Take a Weight Off Your Mind

Sara Rowe

Weight loss is usually perceived as a body issue: what you put into your body, how it processes it, and how your body looks as a result. But have you ever considered why it is that you eat the way you do or feel the way you do about your body? An understanding of how the mind works and your personal relationship with food is a key part of the weight-loss journey. Lindsey Smith, nutrition coach and author of Junk Foods and Junk Moods, believes that it is key to recognize “the physiological connection between what we eat (food) and how we feel (thoughts and emotions). It serves as a guide to living a healthier lifestyle by bringing awareness to the root cause of our eating habits and cravings.”

The reason many diets and weight-loss programs don’t work in the long run is that they address only what you eat.
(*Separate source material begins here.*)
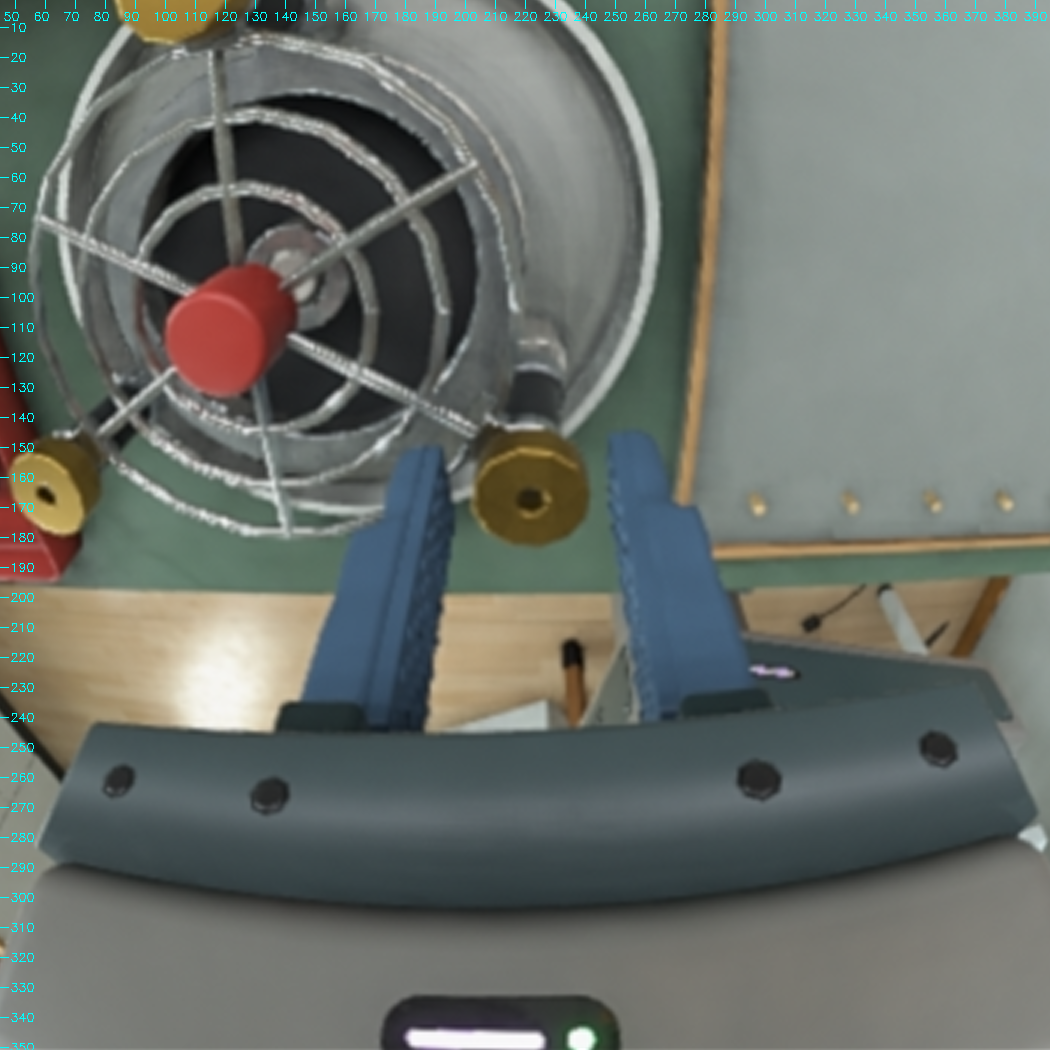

Before you even start thinking about what to eat and what not to eat, identify how you can change the way you think about food and your body.

1. Get to the root of your eating habits.
Are you an emotional eater? Do you use food as a reward or to cope with stress, sadness, or frustration? Do negative thoughts cause you to reach for junk food? Did you grow up in a household of overeaters? Being aware of why you eat the way you do can help you find healthier ways to cope with life’s ups and downs.

2. Change your view of food as the enemy.
“It will actually digest quite differently if you practice loving and appreciating it,” says Smith.

3. Change how you perceive yourself and your physical body.
Poor self-esteem and body image can actually make it more difficult to lose weight. Laura Fenamore, a weight-release coach who lost 100 pounds, says, “It’s only when you choose to love yourself and deal with the mental and emotional reasons behind weight gain that you will see real, lasting results in your physical appearance. . . . [You must] remove the shackles of indecision and self-abuse that allowed excessive weight gain to happen in the first place.”

4. Start replacing negative thoughts and messages with positive ones.
Using affirmations such as “I love and respect my body,” even before you completely believe they are true, can start to shift the way you think about yourself.

5. Don’t go it alone.
A strong support system is crucial to rebuilding your mental relationship with food. You might want to seek out the services of a professional, such as a weight-loss coach, personal trainer, nutritionist, or counselor who can help you identify and work through your attitudes and baggage surrounding food and your body image. And finding other people dedicated to losing weight the right way can provide encouragement and accountability.

6. Create a positive mental picture.
The mind’s power can be harnessed to visualize the result that you would like to achieve. Physical trainer and life coach Sandi Berger says, “The mind thinks in pictures, and our words describe those pictures. Change those incantations, and you change your mind pictures. Then follow up with creating an actual vision board of how you would like to look and feel; and look at your vision board daily.”


Sara Rowe is a writer and editor who lives in Wilmington, Delaware.